METHODS:WAYFINDER was a phase 3b, multicentre, single-arm, open-label, OCS-sparing study. Adults (aged 18-80 years) with severe, uncontrolled asthma receiving a maintenance OCS dose of 5-40 mg per day (or equivalent) of prednisone or prednisolone were recruited from 68 clinical centres across 11 countries (Argentina, Belgium, Bulgaria, France, Germany, Latvia, Mexico, Poland, Spain, UK, and USA). Participants received tezepelumab 210 mg subcutaneously once every 4 weeks for up to 52 weeks. The co-primary endpoints, assessed at weeks 28 and 52, were the proportion of participants who reduced their prescribed maintenance OCS dose to 5 mg per day or less without loss of asthma control and the proportion of participants who discontinued OCS without loss of asthma control. OCS dose reductions to below 5 mg per day were contingent on participants demonstrating preserved adrenal function. This completed study was registered with ClinicalTrials.gov (NCT05274815).
RESULTS:WAYFINDER was conducted between May 17, 2022, and Sept 9, 2024. Overall, 382 participants were enrolled and 298 participants (206 female [69.1%]) received tezepelumab and were included in the efficacy and safety analyses. The mean baseline maintenance OCS dose was 10.8 (SD 6.5) mg per day. The proportion of participants who had a maintenance OCS dose of 5 mg per day or less without loss of asthma control was 265 of 298 (88.9% [95% CI 84.8-92.3]) at week 28 and 268 of 298 (89.9% [85.9-93.1]) at week 52. The proportion of participants who discontinued OCS without loss of asthma control was 96 of 298 (32.2% [26.9-37.8]) at week 28 and 150 of 298 (50.3% [44.5-56.2]) at week 52. OCS reduction and discontinuation were achieved across pre-specified subgroups based on baseline BEC, fractional exhaled nitric oxide level, or allergy status. Serious adverse events were reported in 28 (9.4%) of 298 participants (asthma [13 participants] and pneumonia [three participants] were the most common), and four participants (1.3%) had adverse events leading to tezepelumab discontinuation. Two participants died during the study but neither death was considered to be causally related to tezepelumab treatment.

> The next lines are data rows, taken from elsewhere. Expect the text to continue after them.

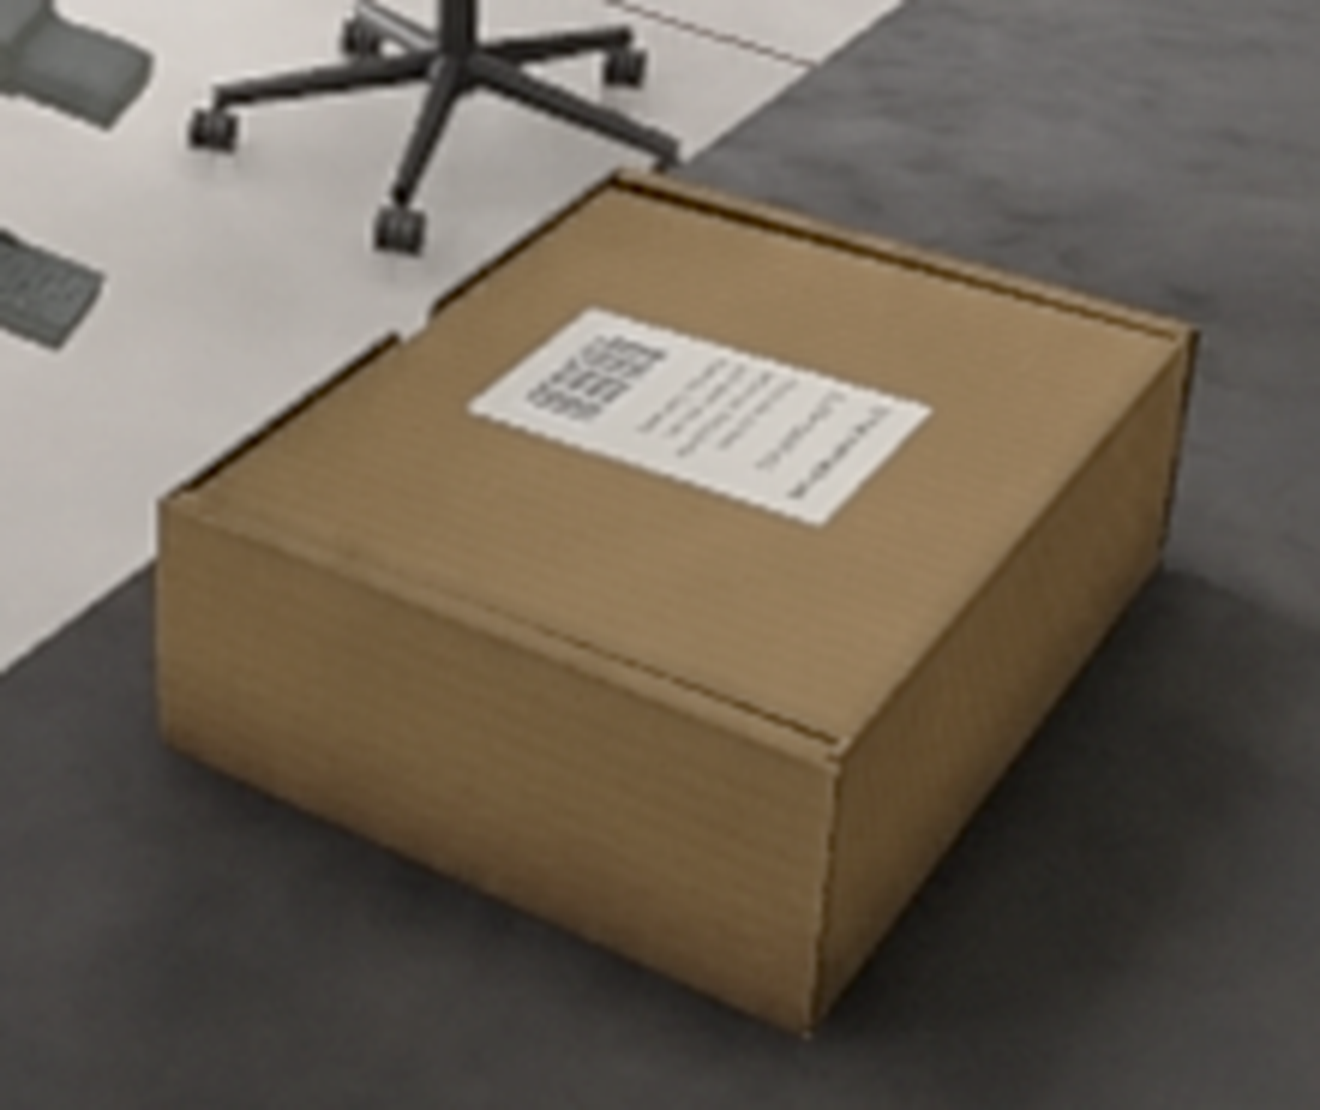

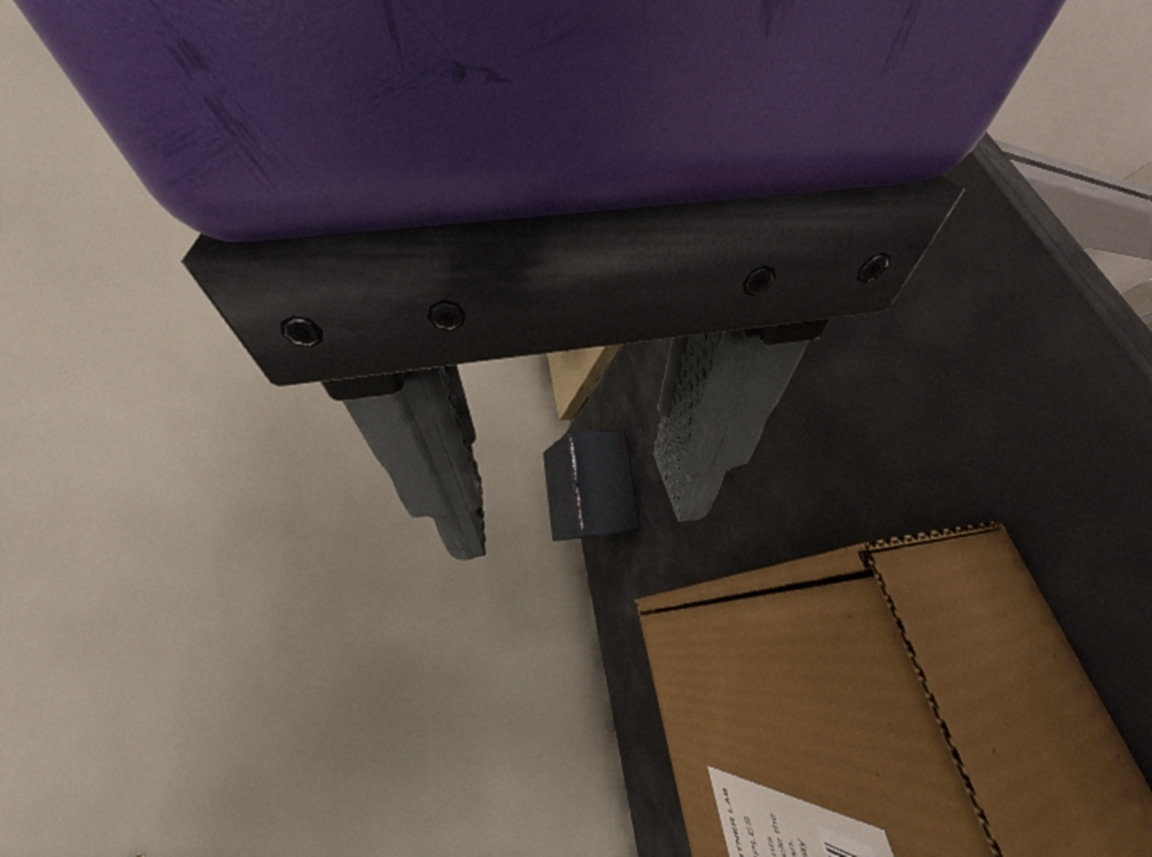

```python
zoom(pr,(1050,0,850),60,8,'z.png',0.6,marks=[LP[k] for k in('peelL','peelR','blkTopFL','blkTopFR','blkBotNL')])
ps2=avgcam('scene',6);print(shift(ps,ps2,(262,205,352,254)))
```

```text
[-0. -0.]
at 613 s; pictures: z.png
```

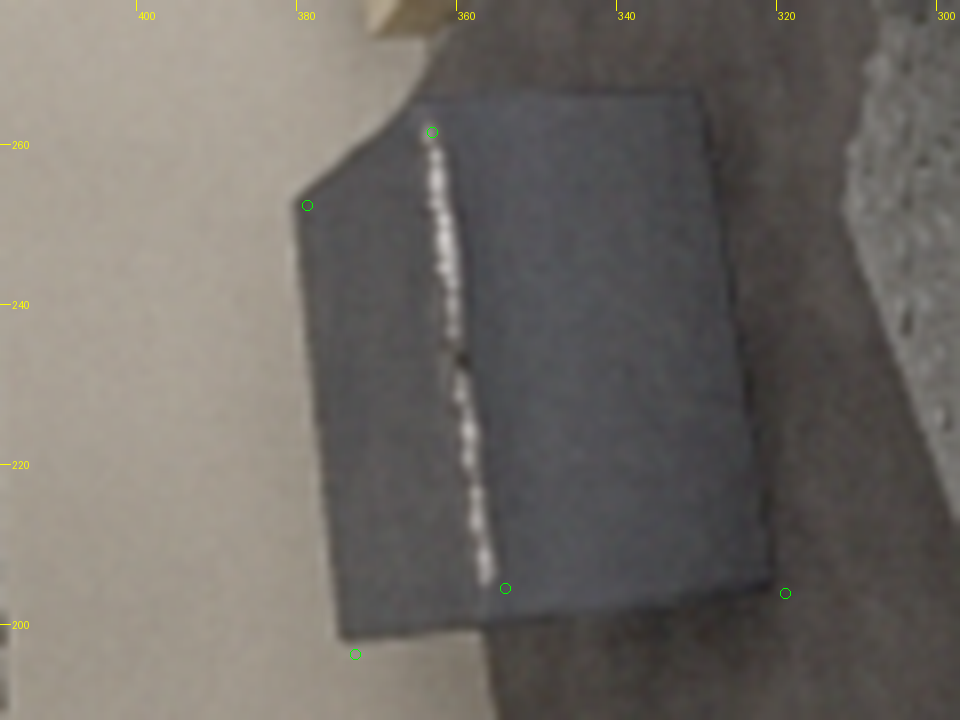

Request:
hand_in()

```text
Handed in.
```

CONCLUSION:After 52 weeks of open-label tezepelumab treatment, nearly 90% of patients with OCS-dependent severe, uncontrolled asthma had a maintenance OCS dose of 5 mg per day or less and more than 50% completely discontinued OCS, while maintaining asthma control. These findings indicate that tezepelumab treatment can help enable patients with severe asthma to reduce their OCS use and its associated burden, with broad applicability across patient phenotypes.